ITEM 5. OTHER INFORMATION.
In order to be considered for inclusion in the Proxy Statement and
Form of Proxy distributed to Stockholders prior to the Annual
Meeting of Stockholders in 1999, a stockholder proposal must be
received by the Company no later than January 14, 1999. To be
considered for presentation at the Annual Meeting of Stockholders in
1999 although not included in the Proxy Statement and Form of Proxy,
proposals must be received no later than April 17, 1999. All
proposals should be delivered in writing to Wayne E. Mayhew III,
Vice President and Chief Financial Officer, Treasurer and Secretary,
Creative BioMolecules, Inc., 45 South Street, Hopkinton,
Massachusetts 01748.
ITEM 6. EXHIBITS AND REPORTS ON FORM 8-K.
(a) Exhibits.
Exhibit
Number Description
10.41 Employee Stock Purchase Plan, as amended on April 16,
1998.
10.55 Lease Agreement, dated as of May 15, 1998, by and
between the Registrant and Storm Meadows, Inc.

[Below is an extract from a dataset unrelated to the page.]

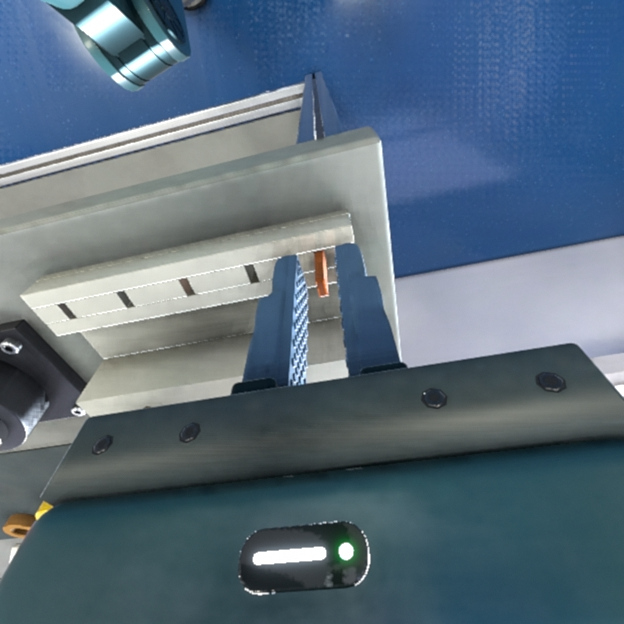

27 Financial Data Schedule.
(b) Reports on Form 8-K.
On June 5, 1998, the Company filed a Current Report on Form 8-K,
dated May 27, 1998, to report the sale of 25,000 shares of the
Company's Series 1998/A Convertible Preferred Stock, with a stated
value of $1,000 per share, for an aggregate purchase price of
$25,000,000.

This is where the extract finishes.